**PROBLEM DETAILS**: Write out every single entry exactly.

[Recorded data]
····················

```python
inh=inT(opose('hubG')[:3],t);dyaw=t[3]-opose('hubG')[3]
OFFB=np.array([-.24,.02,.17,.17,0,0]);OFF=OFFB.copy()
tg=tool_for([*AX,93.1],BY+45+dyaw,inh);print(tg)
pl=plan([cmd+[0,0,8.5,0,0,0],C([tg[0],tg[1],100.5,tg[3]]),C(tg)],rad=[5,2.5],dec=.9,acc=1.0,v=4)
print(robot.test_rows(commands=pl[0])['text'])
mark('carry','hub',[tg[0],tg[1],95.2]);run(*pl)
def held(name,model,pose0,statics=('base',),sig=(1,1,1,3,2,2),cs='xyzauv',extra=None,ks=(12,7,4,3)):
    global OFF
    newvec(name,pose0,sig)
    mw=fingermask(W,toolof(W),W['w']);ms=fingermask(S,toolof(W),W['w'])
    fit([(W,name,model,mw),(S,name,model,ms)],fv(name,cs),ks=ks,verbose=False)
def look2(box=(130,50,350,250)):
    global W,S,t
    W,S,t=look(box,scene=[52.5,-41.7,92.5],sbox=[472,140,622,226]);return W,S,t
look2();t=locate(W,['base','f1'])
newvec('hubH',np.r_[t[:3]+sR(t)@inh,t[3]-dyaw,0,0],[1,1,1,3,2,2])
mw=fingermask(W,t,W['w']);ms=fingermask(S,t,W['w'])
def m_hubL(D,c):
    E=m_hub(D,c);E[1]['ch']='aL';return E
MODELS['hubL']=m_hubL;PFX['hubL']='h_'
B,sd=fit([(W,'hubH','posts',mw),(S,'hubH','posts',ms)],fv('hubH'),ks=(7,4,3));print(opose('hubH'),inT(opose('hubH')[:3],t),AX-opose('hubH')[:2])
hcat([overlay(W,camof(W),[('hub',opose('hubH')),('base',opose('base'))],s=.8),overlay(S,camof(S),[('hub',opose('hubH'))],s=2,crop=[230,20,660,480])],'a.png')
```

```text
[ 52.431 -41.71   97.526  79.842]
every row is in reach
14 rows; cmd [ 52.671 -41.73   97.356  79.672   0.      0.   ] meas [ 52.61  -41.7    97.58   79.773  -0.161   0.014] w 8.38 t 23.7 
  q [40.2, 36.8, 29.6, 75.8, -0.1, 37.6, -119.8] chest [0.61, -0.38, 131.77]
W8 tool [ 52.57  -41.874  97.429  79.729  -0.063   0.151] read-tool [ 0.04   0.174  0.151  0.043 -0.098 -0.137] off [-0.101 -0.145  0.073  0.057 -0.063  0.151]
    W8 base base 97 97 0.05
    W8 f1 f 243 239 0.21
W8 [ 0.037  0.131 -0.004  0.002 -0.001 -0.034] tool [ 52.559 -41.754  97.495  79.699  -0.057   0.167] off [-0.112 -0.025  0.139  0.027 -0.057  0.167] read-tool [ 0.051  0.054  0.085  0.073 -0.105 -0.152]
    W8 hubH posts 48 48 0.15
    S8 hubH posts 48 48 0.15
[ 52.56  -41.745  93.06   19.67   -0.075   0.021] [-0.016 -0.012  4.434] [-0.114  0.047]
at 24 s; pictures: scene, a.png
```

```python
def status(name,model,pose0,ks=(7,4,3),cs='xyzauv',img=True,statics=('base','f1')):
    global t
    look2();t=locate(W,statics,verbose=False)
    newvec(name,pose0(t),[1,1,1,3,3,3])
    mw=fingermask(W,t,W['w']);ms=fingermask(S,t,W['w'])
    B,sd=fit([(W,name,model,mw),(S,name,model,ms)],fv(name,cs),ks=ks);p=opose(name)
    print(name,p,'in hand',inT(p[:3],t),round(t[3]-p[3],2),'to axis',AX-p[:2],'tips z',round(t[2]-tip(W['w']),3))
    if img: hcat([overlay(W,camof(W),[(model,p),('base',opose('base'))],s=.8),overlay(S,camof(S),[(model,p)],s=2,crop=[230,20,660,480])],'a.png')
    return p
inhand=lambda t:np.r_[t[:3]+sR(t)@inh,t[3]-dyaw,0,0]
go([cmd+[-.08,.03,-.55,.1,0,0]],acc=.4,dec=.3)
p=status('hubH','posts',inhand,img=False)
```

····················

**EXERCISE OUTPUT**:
```python
inh=inT(opose('hubG')[:3],t);dyaw=t[3]-opose('hubG')[3]
OFFB=np.array([-.24,.02,.17,.17,0,0]);OFF=OFFB.copy()
tg=tool_for([*AX,93.1],BY+45+dyaw,inh);print(tg)
pl=plan([cmd+[0,0,8.5,0,0,0],C([tg[0],tg[1],100.5,tg[3]]),C(tg)],rad=[5,2.5],dec=.9,acc=1.0,v=4)
print(robot.test_rows(commands=pl[0])['text'])
mark('carry','hub',[tg[0],tg[1],95.2]);run(*pl)
def held(name,model,pose0,statics=('base',),sig=(1,1,1,3,2,2),cs='xyzauv',extra=None,ks=(12,7,4,3)):
    global OFF
    newvec(name,pose0,sig)
    mw=fingermask(W,toolof(W),W['w']);ms=fingermask(S,toolof(W),W['w'])
    fit([(W,name,model,mw),(S,name,model,ms)],fv(name,cs),ks=ks,verbose=False)
def look2(box=(130,50,350,250)):
    global W,S,t
    W,S,t=look(box,scene=[52.5,-41.7,92.5],sbox=[472,140,622,226]);return W,S,t
look2();t=locate(W,['base','f1'])
newvec('hubH',np.r_[t[:3]+sR(t)@inh,t[3]-dyaw,0,0],[1,1,1,3,2,2])
mw=fingermask(W,t,W['w']);ms=fingermask(S,t,W['w'])
def m_hubL(D,c):
    E=m_hub(D,c);E[1]['ch']='aL';return E
MODELS['hubL']=m_hubL;PFX['hubL']='h_'
B,sd=fit([(W,'hubH','posts',mw),(S,'hubH','posts',ms)],fv('hubH'),ks=(7,4,3));print(opose('hubH'),inT(opose('hubH')[:3],t),AX-opose('hubH')[:2])
hcat([overlay(W,camof(W),[('hub',opose('hubH')),('base',opose('base'))],s=.8),overlay(S,camof(S),[('hub',opose('hubH'))],s=2,crop=[230,20,660,480])],'a.png')
```

```text
[ 52.431 -41.71   97.526  79.842]
every row is in reach
14 rows; cmd [ 52.671 -41.73   97.356  79.672   0.      0.   ] meas [ 52.61  -41.7    97.58   79.773  -0.161   0.014] w 8.38 t 23.7 
  q [40.2, 36.8, 29.6, 75.8, -0.1, 37.6, -119.8] chest [0.61, -0.38, 131.77]
W8 tool [ 52.57  -41.874  97.429  79.729  -0.063   0.151] read-tool [ 0.04   0.174  0.151  0.043 -0.098 -0.137] off [-0.101 -0.145  0.073  0.057 -0.063  0.151]
    W8 base base 97 97 0.05
    W8 f1 f 243 239 0.21
W8 [ 0.037  0.131 -0.004  0.002 -0.001 -0.034] tool [ 52.559 -41.754  97.495  79.699  -0.057   0.167] off [-0.112 -0.025  0.139  0.027 -0.057  0.167] read-tool [ 0.051  0.054  0.085  0.073 -0.105 -0.152]
    W8 hubH posts 48 48 0.15
    S8 hubH posts 48 48 0.15
[ 52.56  -41.745  93.06   19.67   -0.075   0.021] [-0.016 -0.012  4.434] [-0.114  0.047]
at 24 s; pictures: scene, a.png
```

```python
def status(name,model,pose0,ks=(7,4,3),cs='xyzauv',img=True,statics=('base','f1')):
    global t
    look2();t=locate(W,statics,verbose=False)
    newvec(name,pose0(t),[1,1,1,3,3,3])
    mw=fingermask(W,t,W['w']);ms=fingermask(S,t,W['w'])
    B,sd=fit([(W,name,model,mw),(S,name,model,ms)],fv(name,cs),ks=ks);p=opose(name)
    print(name,p,'in hand',inT(p[:3],t),round(t[3]-p[3],2),'to axis',AX-p[:2],'tips z',round(t[2]-tip(W['w']),3))
    if img: hcat([overlay(W,camof(W),[(model,p),('base',opose('base'))],s=.8),overlay(S,camof(S),[(model,p)],s=2,crop=[230,20,660,480])],'a.png')
    return p
inhand=lambda t:np.r_[t[:3]+sR(t)@inh,t[3]-dyaw,0,0]
go([cmd+[-.08,.03,-.55,.1,0,0]],acc=.4,dec=.3)
p=status('hubH','posts',inhand,img=False)
```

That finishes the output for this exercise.